The mine also would harm British salmon consumers. The UK is the world’s largest importer of canned Bristol Bay salmon, importing 10,000 metric tons a year, worth on average over 30 million pounds.

Peter Andrew, an Alaska Native leader as well as a commercial and subsistence fisherman, told reporters, “My people absolutely depend on these salmon resources for ourselves and our children and grandchildren. I’ve fished commercially for 40 years, and it has been lucrative, a great source of food for my culture, for the world. We feel very critical that this project does not happen.”

Protesters greet members of the Anglo American Board of Directors, March 2009 (Photo credit unknown)

Opposition to the Pebble Mine spans both political parties. Rick Halford, an Alaska Republican politician, sportsman, guide and pilot traveled to Washington to lobby against the mine.

A former Alaska State Senate president who served for 24 years in the state legislature, Halford told reporters that Pebble Mine would extract the metals from low-grade ore, generating mountains of waste.

“There is no large sulfide mine in a wet climate that has not polluted its aquifers and the area around it,” Halford said. “It’s the wrong type of ore body in the wrong location.”
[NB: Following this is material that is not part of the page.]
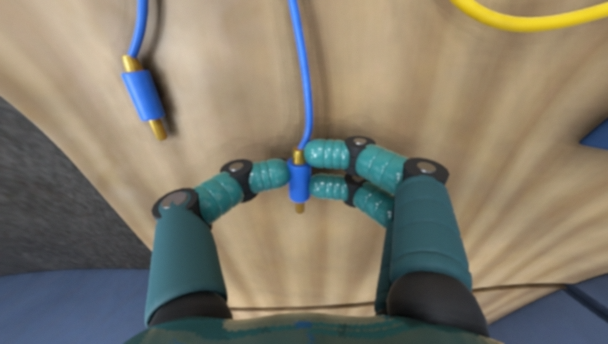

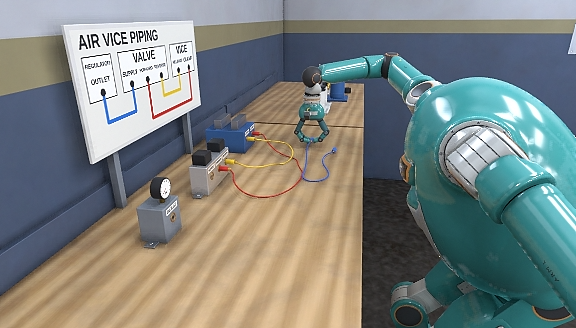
Halford warned that the planned 100 mile transport route from the mine to Bristol Bay lies across mountains and along the shoreline of the region’s largest lake.

“Even the exploration is dangerous,” said Halford, explaining that at least 1,200 exploratory holes already have been drilled, but they are not cased, and not plugged all the way down.

The proposed mine is located on state land, and Halford says all Alaska legislators now support the involvement of the EPA, a view that he said is “totally contradictory to the normal position of Alaska.”

“This is a proposal that is really beyond reason,” said Halford. “That’s why we are here in suppport of EPA review and potential 404 process to protect this nation.”